Rozdział 24 - Miła atmosfera
Kapitan i reszta drużyny poszła do sali konferencjyjnej. Był tam ogromny telewizor. Obszerny, srebny stół z 9 krzesłami.
-Ładnie tu. -Rzekł Luke, rozglądając się. Usiadł na miejscu z logiem - czarna pięść. Wasp usiadła na miejscu z mrówką jako logo.

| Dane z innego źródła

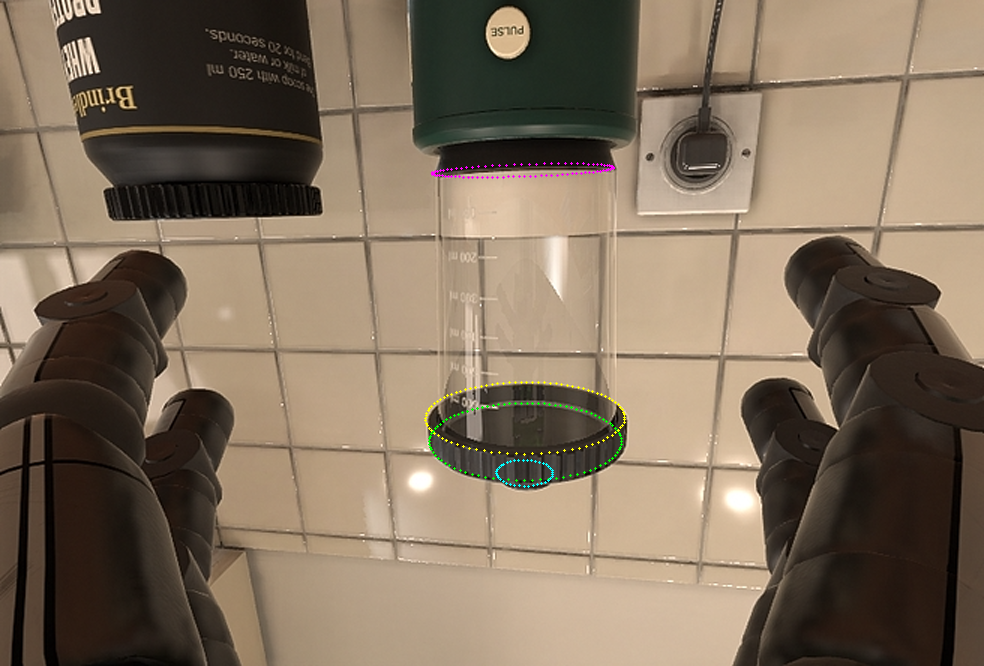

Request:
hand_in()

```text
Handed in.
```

Steven zdjął hełm i postawił swą tarczę koło ściany. Usiadł na miejscu z logiem jego kolorową tarczą. Peter i Sam weszli do sali narad.
-Nieźle. -Powiedział Peter i usiadł na fotelu ze znakiem pająka (obok Luke'a) a Falcon na miejscu z symbolem sokoła (koło Wasp).
-Nasza dzidzia ma numer 222111. -Oznajmił Peter i zaczął wierzgać nogami.
-Świetnie. -Pochwalił Steve, po czym dodał.-Skoro pokonaliśmy cząstkę zła, macie dzisiaj wolnę.-
Wszyscy się ucieszyli. Zobaczyli plan budynku i pobiegli do swoich pokoji. Falcon miał swój na górze, obok niego mieszkał Luke Cage. Spiderman i Wasp byli sąsiadami. Na drugim końcu korytarza mieszkał Steve. Luke poszedł na obiad i zaczął gotować. Janet ubrana w normalne ciuchy czyli w rurkach i czerwonej koszulce, poszła do salonu i zawołała.
-Co tu tak ładnie pachnie?!
-To nasz obiad. -Odpowiedział i uśmiechnął się.
-A co dokładnie?
-To tajemnica Janet.
-Chętnie spróbuję Luke.
-Cieszę się. Dostaniesz pierwszą porcję. A właśnie, co u ciebie i Scotta?
-Niezbyt ciekawie.
-Chcesz mi się zwierzyć?
-Nie, ale dziękuję.
-Napewno wszystko się ułoży. -Zapewnił spokojnie.
-Skoro tak mówisz... -Luke nałożył na talerz tarty i zawołał.
-Zapraszam na obiad! -Wszyscy zjawili się i zasiedli przy stole. Cage dał tartę Janet, a potem Steven'owi. Potem Samowi i Peter'owi. Luke zasiadł i wszyscy zaczęli jeść.
-Pyszne. -Stwierdził Sam.
-Racja ale nie tak jak mojej cioci. Bez obrazy, ale i tak ta tarta jest wyśmienita. -Powiedział Peter.
-Rozumiem, najlepiej to u mamy- Cage zachichotał, jak również, Wasp i Steve. Peter zaczął się głośno śmiać. Wasp się trochę odsunęła i spytała.
-Wszystko gra?
-Przypomniała mi się tylko bardzo brzydka karykatura dr. Octopusa.
-Wyobrażam to sobie. -Powiedział Falcon kończąc jeść. Tak minął im obiad, w radosnej atmosferze.